Donde sí han de tributar los herederos es en el Impuesto sobre Sucesiones y Donaciones (ISD). Este es un impuesto cedido a las comunidades autónomas, y la que se debe tomar como referencia para saber el porcentaje a pagar es aquella donde el fallecido tenía su residencia.

Dicho esto, entra en juego un matiz importante: "las criptomonedas deben valorarse por valor de mercado en el momento del fallecimiento y aquí radica la dificultad", comenta Paula. España no cuenta todavía con un marco normativo específico para los criptoactivos, así que ha sido la DGT (Dirección General de Tributos) la encargada de clarificar el tratamiento fiscal de la titularidad, actividades o negocios jurídicos que vayan vinculados a las criptomonedas.

"Si bien la DGT no se ha pronunciado sobre la tributación de las criptomonedas en el impuesto de sucesiones, sí que se ha pronunciado sobre su tributación en el IVA, el IRPF y el Impuesto sobre el Patrimonio (IP)", cuenta Paula.

Especialmente importante: el valor de las criptomonedas de cara a su tributación como herencia es la que tenían en el día y hora en que falleció su propietario

"A efectos del IP, como ocurre en el impuesto de sucesiones, las criptomonedas también han de valorarse por valor de mercado, concretamente, “como un capital en divisas” por su valor equivalente en euros y entendemos que esta conclusión es, perfectamente, extrapolable al impuesto de sucesiones. Por tanto, con independencia de la comunidad autónoma en la que los herederos deban liquidar el impuesto de sucesiones, las criptomonedas deben valorarse 'como un capital en divisas' por su valor equivalente en euros o en el momento del fallecimiento del titular de las criptomonedas".

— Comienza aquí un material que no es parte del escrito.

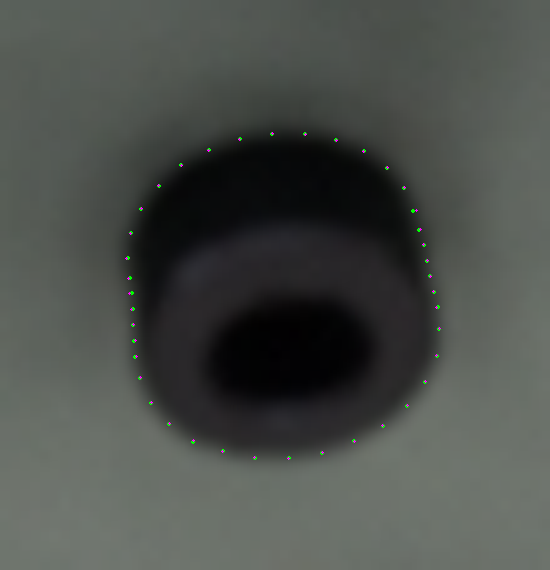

Este punto es importante en tanto en cuanto demorar demasiado la resolución de la herencia podría estar haciéndonos tributar por una cantidad de dinero que no se ajusta a lo que recibamos. Dicho de otro modo: si el valor de esas criptomonedas ha caído desde el fallecimiento hasta el momento del cobro.

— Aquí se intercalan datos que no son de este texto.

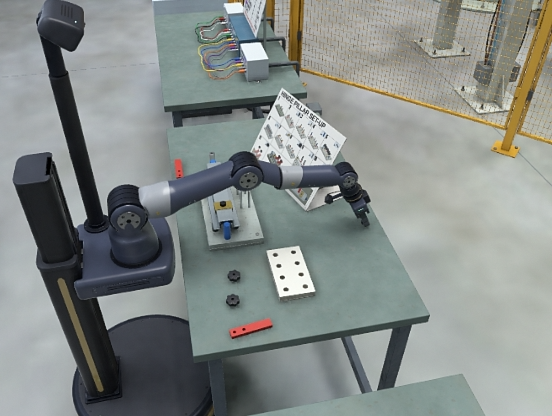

Un ejemplo: si cuando muera tu padre tiene 10.000 euros en Bitcoin, será por esa cantidad por la que tributarás, aunque en el momento en que los recibas solo valgan 3.000. La importancia del timing en esta cuestión es extrema por la volatilidad de las criptomonedas.

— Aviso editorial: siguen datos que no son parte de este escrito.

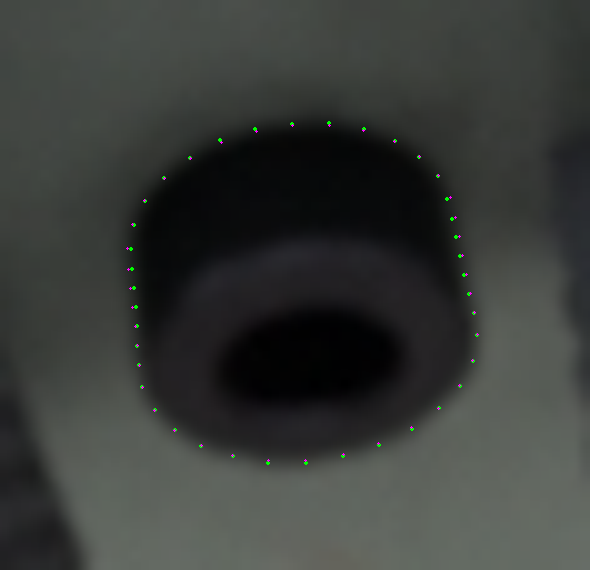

Un último apunte: cuando un heredero se dirige a un exchange, si las criptomonedas están en uno, para solicitar las claves de acceso en el caso de que no las tenga, ha de presentar documentación como el certificado de defunción, el de actos de últimas voluntades y una declaración como heredero o el testamento.

Y matiza Paula: "si tras el fallecimiento del titular de las criptomonedas, el exchange comunica las claves a los herederos para que estos puedan tener acceso a las criptomonedas sin que, previamente, hayan aportado la documentación acreditativa del impuesto de sucesiones, podrán ser considerados responsables del impuesto de sucesiones que hubiera dejado de ingresarse por estos".

Problemas técnicos

Lo comentado en los párrafos anteriores aplica a casas de cambio como Coinbase, que pueden desbloquear el acceso a las criptomonedas (algunas también permiten designar en vida a un heredero de cara a facilitar el proceso), pero si el fallecido almacenaba las criptomonedas en una cold wallet (un monedero físico), solo el conocimiento de las claves permitirá acceder a su interior.

Un equilibrio entre facilitar el acceso póstumo a los herederos y mantener una fuerte seguridad para evitar robos

En ese caso suele ser recomendable que si alguien está en esa situación incluya una vía de acceso a ellas en su testamento, o confíe las claves a una persona de extrema confianza, valga la redundancia.

Esta parte es espinosa en tanto en cuanto depositar en otra ubicación accesible por un tercero las claves de acceso pueden derivar en un robo de las criptomonedas, así que conviene ser especialmente cuidadoso.

Si el fallecido tenía este patrimonio en un monedero físico y no dejó nada previsto en el caso de que muriese de cara a que sus familiares pudieran acceder a las criptomonedas, es altamente improbable que pueda solucionarse de manera póstuma. Una parte de los 4 millones de bitcoins perdidos para siempre que se considera que existen tiene que ver con casos como este. Hodler hasta el final.